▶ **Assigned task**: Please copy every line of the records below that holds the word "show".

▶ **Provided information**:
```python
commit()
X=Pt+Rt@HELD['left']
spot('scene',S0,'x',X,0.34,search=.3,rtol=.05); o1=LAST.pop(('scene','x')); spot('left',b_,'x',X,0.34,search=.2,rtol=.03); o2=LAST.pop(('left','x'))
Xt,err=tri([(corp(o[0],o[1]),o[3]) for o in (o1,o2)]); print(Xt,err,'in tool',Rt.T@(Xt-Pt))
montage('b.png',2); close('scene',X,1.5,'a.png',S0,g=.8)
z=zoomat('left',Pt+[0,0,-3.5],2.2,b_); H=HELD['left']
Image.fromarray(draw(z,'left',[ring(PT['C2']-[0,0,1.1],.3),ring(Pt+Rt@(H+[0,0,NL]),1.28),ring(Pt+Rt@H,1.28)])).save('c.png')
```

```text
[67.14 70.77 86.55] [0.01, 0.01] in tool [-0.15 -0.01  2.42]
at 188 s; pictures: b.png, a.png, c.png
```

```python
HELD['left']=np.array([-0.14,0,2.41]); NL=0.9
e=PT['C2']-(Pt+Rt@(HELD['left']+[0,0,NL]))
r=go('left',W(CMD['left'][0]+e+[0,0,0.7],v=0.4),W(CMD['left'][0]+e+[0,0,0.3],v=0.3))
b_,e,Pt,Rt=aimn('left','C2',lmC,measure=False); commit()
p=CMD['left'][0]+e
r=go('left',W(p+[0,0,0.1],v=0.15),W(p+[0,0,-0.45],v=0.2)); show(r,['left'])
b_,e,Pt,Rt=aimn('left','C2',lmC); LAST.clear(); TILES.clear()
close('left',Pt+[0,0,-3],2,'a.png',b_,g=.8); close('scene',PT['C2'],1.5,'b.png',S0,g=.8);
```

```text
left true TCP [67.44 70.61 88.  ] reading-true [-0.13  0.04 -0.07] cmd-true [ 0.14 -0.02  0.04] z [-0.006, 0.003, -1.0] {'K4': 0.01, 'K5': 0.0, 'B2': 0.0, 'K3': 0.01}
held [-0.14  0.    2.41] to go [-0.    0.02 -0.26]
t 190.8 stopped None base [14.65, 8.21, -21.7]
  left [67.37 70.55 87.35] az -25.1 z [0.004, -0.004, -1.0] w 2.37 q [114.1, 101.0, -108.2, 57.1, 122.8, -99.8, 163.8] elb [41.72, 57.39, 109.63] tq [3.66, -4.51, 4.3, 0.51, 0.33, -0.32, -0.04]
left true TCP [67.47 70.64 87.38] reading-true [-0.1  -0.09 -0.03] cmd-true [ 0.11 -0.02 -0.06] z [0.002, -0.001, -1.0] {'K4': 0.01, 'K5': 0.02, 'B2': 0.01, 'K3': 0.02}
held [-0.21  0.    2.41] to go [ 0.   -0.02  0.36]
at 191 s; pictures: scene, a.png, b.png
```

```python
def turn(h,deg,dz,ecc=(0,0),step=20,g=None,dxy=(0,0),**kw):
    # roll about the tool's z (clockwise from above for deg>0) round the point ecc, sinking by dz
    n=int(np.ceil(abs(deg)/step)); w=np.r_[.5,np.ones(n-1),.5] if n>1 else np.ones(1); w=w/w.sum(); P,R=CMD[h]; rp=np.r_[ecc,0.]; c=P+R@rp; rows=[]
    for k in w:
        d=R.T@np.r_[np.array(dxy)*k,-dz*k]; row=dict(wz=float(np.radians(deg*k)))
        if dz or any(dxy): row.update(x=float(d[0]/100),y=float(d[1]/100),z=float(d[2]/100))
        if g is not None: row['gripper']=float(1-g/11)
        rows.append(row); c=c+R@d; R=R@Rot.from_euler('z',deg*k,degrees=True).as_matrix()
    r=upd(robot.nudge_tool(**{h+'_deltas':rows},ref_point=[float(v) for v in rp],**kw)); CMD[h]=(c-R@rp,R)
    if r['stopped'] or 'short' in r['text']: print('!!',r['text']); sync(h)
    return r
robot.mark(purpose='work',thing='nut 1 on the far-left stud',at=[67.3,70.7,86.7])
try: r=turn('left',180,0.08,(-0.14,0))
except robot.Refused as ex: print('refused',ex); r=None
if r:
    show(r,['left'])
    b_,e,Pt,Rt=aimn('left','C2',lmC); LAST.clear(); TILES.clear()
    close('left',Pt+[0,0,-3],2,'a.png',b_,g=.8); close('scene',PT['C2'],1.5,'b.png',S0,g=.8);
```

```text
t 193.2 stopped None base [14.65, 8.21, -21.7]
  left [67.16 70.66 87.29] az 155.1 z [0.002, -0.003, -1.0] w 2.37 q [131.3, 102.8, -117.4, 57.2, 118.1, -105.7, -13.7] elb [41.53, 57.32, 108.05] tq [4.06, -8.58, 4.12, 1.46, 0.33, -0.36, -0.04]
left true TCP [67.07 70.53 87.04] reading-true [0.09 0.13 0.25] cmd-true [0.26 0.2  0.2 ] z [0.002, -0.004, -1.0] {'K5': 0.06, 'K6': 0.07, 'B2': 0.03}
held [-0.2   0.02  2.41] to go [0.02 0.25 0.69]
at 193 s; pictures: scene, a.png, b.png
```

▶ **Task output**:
r=go('left',W(p+[0,0,0.1],v=0.15),W(p+[0,0,-0.45],v=0.2)); show(r,['left'])
    show(r,['left'])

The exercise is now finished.